We’re loathe to talk about “elevated versions” of classic dishes. To do so would disregard the majestic pleasure of that Australian-famous hangover cure: curry house butter chicken and cheesy garlic naan. But the food at Indii Flavours certainly isn’t run of the mill. That is to say, there’s no thermonuclear-orange caldrons of oversweet sauce; no endlessly customisable range of base dishes for which to add chicken, lamb or prawns.

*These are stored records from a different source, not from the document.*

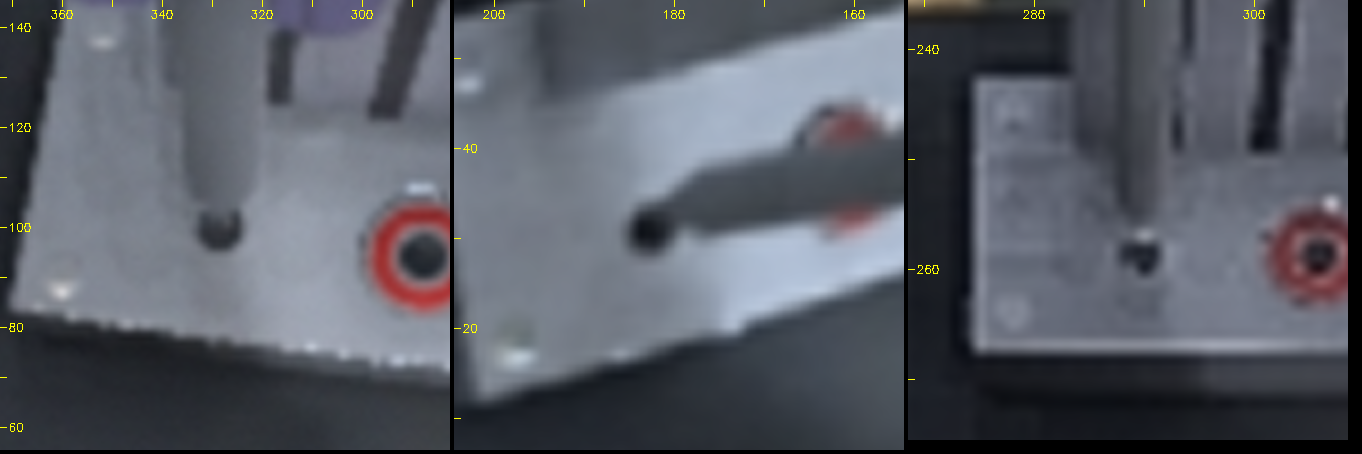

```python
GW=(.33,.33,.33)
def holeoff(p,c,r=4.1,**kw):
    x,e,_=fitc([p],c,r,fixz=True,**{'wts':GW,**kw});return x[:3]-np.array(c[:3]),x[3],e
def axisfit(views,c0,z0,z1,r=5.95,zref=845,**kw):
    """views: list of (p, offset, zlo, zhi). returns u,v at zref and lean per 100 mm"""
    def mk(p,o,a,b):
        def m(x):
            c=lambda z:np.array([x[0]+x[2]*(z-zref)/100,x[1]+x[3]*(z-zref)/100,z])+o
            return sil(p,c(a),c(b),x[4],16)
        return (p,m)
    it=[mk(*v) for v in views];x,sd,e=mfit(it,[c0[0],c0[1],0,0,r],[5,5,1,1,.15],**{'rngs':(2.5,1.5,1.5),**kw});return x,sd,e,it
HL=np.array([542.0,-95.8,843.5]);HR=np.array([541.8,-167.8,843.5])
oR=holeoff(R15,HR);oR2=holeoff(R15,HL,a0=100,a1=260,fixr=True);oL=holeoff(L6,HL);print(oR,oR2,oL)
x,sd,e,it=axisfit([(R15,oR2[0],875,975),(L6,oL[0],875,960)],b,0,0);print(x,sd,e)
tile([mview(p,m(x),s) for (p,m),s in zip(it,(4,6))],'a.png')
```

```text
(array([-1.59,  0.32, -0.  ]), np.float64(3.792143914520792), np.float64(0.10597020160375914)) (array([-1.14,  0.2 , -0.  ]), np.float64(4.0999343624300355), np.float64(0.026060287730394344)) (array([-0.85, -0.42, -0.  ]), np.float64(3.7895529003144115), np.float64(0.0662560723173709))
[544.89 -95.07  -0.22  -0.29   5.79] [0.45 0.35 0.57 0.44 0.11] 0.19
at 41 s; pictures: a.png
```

Rather, chef Rupesh Agrawal’s dishes offer unexpected vibrancy, and textural complexity. Individual spices sing, unmasked by chilli, pomegranate jewels stud each fluffy bowl of pilau, and specific cuts of meat are cooked on the bone – ensuring maximum flavour and tenderness.

The menu is mostly made up of Mughlai dishes, so expect kormas, rogan josh, biryani and tandoor meats. There are also some decent renditions of various South Indian street snacks like burger-esque vada pav, and refreshing pani puri.

Sure, you could choose from the a la carte menu, which is long enough to suit most tastes. But the best way to dine at Indii Flavours is to trust the waitstaff. Let them know any likes/dislikes and they won’t miss a beat sending just the right amount of food, and somehow nailing exactly what you felt like.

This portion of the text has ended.